2007年の再演である。この演奏は最近では珍しくレチタティーヴォ版(ギロー版)である。最近はCDでもライブでもアルコア版(エーザー)がほとんどだから、逆に希少価値のある演奏だろう。我が家にあるCDではマリア・カラス/ジョルジュ・プレートル盤がレチタティーヴォ版である。昔はみんなこれだった。マゼール/モッフォ盤がでて、それは初めてアルコア版で演奏されたレコードで、まあ初演に近いオペラ・コミック、台詞つきの演奏であって、初めて聴いた時は実に新鮮で、その後この版のCDがあまたレコーディングされているが、このマゼール盤がもっとも気に入っている。いまでもカルメンを聴こうかなというときはこのCDをまず取り出すのだ。アンナ・モッフォの小悪魔的なカルメンはカラスの凄みのあるものとは違ってそれはそれで魅力的。さらにホセはコレルリ、ミカエラはドーナト、エスカミーリョはカプッチルリと脇役陣も強力であるので、他のCDを聴く気が起らない、名盤であると私は思う。

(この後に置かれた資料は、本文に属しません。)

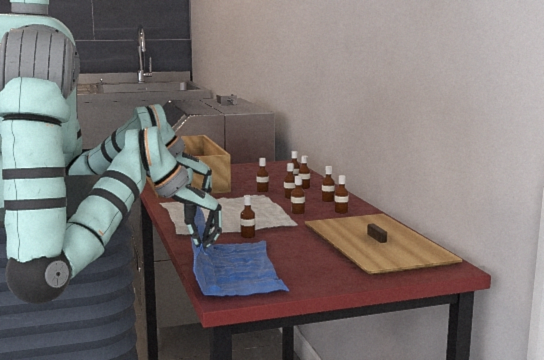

 のっけから、余談になってしまった。レチタティーヴォ版を演出家が選んだ理由はわからないが、おそらく日本人にとってはコミック版の台詞よりもレチタティーヴォのほうが歌いやすいのではないかと推測する。とにかく懐かしい版による演奏で楽しんだ。
 演出は演劇畑の日本人によるもので、舞台を含めて変な読み替えや動きの全くない、ト書きに近いもので、音楽を集中して聴くことができてうれしかった。昨年テレビでバレンボイム/スカラのカルメンを見たが、全く理解に苦しむような場面の続出で、バレンボイムもよくこんな演出で振ったなあと思った。録画したものを先日見直したが終わった後は盛大な「ぶー」だった。今日の公演はそのようなことのない安心して見ることができる演出であった。
 指揮のルビキスはまだ若い(30代か?)ラトヴィアの指揮者だ。威勢の良い指揮をするかと思ったら、案外とまともで歌手にすり寄った繊細な棒さばきで感心してしまった。1幕の前奏曲の冒頭は威勢良く入るが、その後の闘牛士のメロディはちょっとトーンを落としたりして、めりはりつけも不自然さはない。1幕の名曲、例えばハバネラやホセとミカエラの2重唱、たばこ工場の女工の歌、セギディリアなど、歌手に寄り添って自然な歌唱を楽しむことができた。2幕になるともう少し元気になり、リリアス・パスチャの場面や闘牛士の歌、5重唱など生き生きとしてカルメンの魅力的な音楽を堪能できた。
 しかし、驚くべきは3幕以降だ。これは指揮者だけではないと思うが、二人の男女が悲劇の坂道を転げ落ちてゆく様を、1~2幕とがらりと変わった音楽作りで聴かせてくれた。要するに1~2幕は3~4幕のおぜん立てみたいなもののように感じさせる音楽作りだった。カルメンの死を感じ取った諦念みたいな歌(例えばかるたの歌や終幕の2重唱)も凄いが、ホセの未練たらたらの歌は(3幕の幕切れ、4幕の幕切れ)、こういう経験のある方だったら、おそらく深く感情移入できるだろうと思わせるくらい、感動的だった。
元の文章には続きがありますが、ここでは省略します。